Chapter 16: Return to Cognitive Science

  • This chapter deals with language ambiguity.
  • How to determine which of the many possible meanings a word conveys is important for understanding.
  • Disambiguation: how to choose the best-fitted meaning for an ambiguous word.
  • Context usually determines which of the meanings of the word to be understood.
  • Also known as connotation.
  • Experiments suggest that when a word is first seen, all meanings are briefly present but then filtered using disambiguation.
  • This happens extremely quickly that the user doesn’t notice.
  • Ambiguity also shows up in vision as is known as multi-stable perception.

Figure 16.1

  • The meaning of a word is its use in the language.
  • Disambiguation depends on our extensive real-world knowledge.
  • Catastrophic unlearning: where learning a new association causes older associations to vanish.
  • It’s easier for me to tell you whether a certain book is one in my library than to tell you all of the books in my library. Why?
  • It’s easier for me to check than to recall and retrieve.
  • In general, the more you know about what you are looking for, the easier it’s to find.

Chapter 17: Loose Ends: Biological Intelligence

  • How does the brain produce cognition?
  • Don’t forget about the cognitive science experiments on human response time.
  • What happens in the intermediate levels of neuronal organization? Between single neurons and areas of the brain?
  • Maybe the neuron isn’t the fundamental computational unit of the brain, maybe it’s the cortical column.
  • Distributed sparse representations.
  • The farther apart two places are, the longer it takes to travel. Conversion from space to time.
  • Time matters in the brain.
  • Not everything connects to everything.
  • Cells in the higher levels of the visual system have much less spontaneous activity than in the lower regions.
  • Stabilize neurons through
    • Inhibition
    • Negative feedback loops
    • Maximum neuronal firing rate
    • Letting the voltage not reach the threshold potential
    • Increase the distance to let the potential dissipate
  • Hebbian synaptic learning probably occurs at the lowest level of organization, but what about the higher levels?

Figure 17.8

  • It’s theorized that larger assemblies can be more stable because of the extensive connections.
  • “The secret of a good memory is thus the secret of forming diverse and multiple associations with every fact we care to retain.” Think back to the Russian reporter and the memory palace.
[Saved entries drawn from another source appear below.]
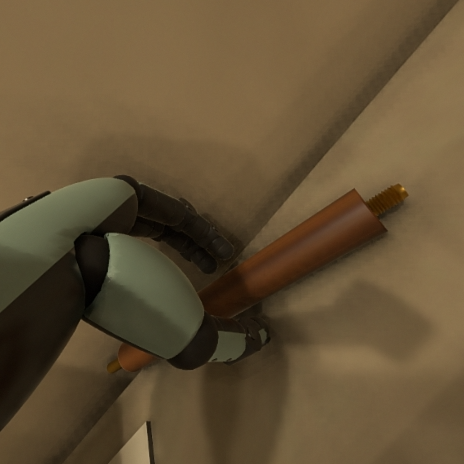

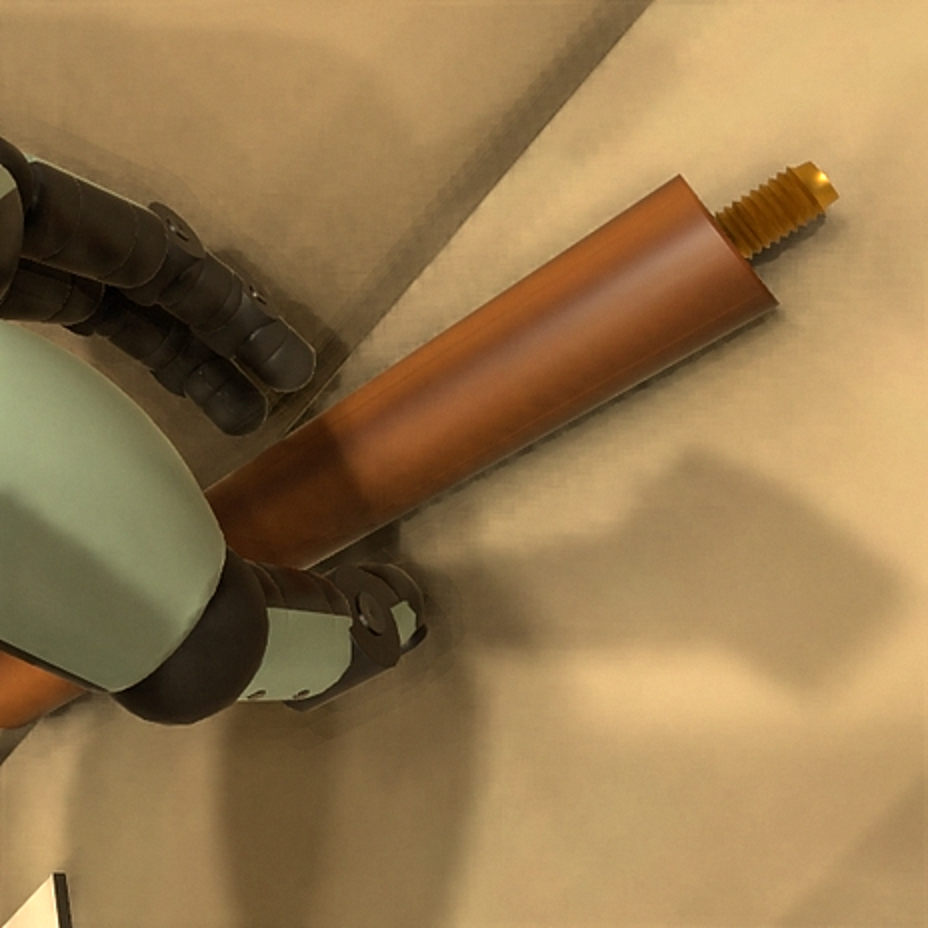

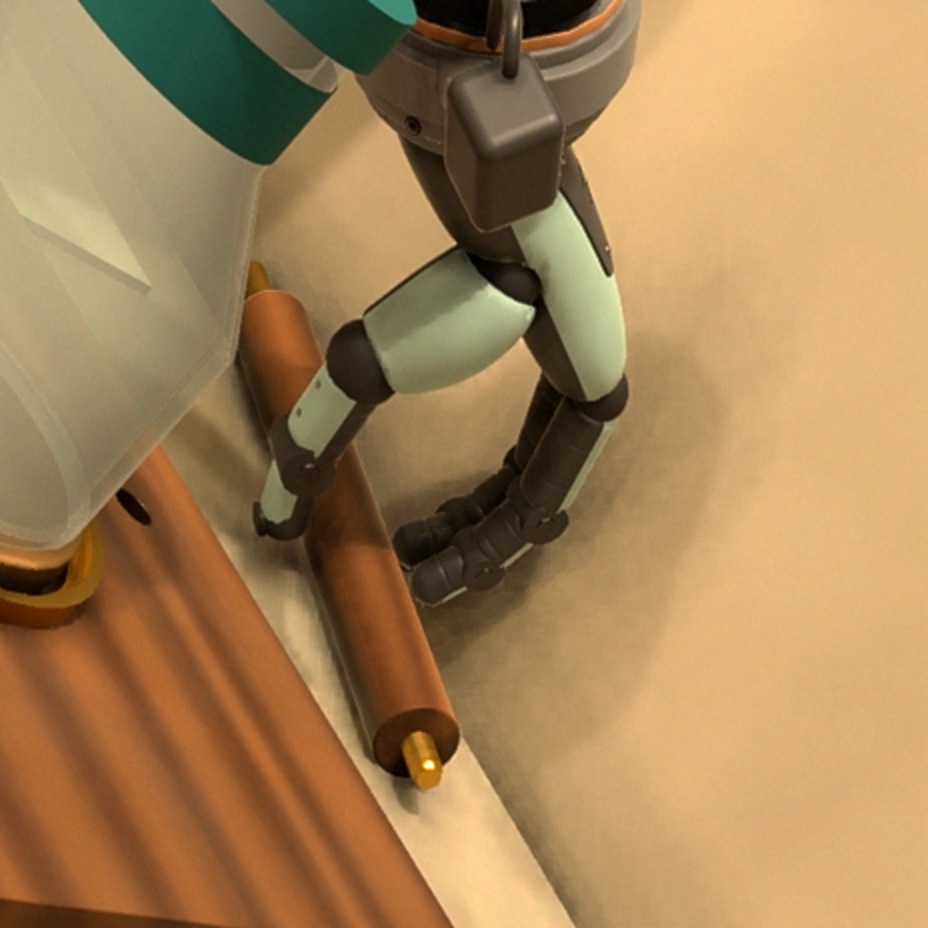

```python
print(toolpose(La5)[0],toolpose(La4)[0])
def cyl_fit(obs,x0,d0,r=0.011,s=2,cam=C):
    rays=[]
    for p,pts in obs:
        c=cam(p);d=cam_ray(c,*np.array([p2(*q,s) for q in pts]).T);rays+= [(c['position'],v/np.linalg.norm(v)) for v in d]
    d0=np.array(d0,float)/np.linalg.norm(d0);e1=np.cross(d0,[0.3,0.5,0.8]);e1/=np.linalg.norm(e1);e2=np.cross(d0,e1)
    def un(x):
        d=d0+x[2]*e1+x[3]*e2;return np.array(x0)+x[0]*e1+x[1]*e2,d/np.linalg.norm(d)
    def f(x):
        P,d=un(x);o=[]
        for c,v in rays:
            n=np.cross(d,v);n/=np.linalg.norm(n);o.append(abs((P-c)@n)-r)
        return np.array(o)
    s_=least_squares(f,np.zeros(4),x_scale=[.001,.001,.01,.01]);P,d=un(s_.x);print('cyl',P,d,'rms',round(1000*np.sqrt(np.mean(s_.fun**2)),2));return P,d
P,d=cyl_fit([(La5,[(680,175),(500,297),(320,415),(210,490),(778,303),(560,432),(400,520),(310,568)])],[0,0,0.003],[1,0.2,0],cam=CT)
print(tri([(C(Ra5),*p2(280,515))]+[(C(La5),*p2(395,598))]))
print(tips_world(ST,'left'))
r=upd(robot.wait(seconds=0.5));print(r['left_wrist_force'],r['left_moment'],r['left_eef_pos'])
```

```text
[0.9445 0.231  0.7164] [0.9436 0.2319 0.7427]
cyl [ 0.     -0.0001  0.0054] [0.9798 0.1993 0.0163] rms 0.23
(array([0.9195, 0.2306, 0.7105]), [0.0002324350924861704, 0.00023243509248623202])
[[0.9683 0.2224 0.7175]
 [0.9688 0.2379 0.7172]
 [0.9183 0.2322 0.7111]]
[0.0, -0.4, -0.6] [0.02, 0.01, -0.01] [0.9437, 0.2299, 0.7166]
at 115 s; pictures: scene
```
Chapter 18: The Near Future

  • The computer could calculate any logical function, a universal device, it could become anything but was in itself nothing.
  • Computers aren’t fault tolerant. If one bit changes, the entire program changes.

Chapter 19: Apotheosis: Yes! Or No?

  • Three types of computers
    • Digital
    • Analog
    • Brain-like
  • Brains are between digital and analog. It’s like analog because of how specialized the hardware is but it’s like digital because of how generalized the software is.
  • The flexibility from learning and association.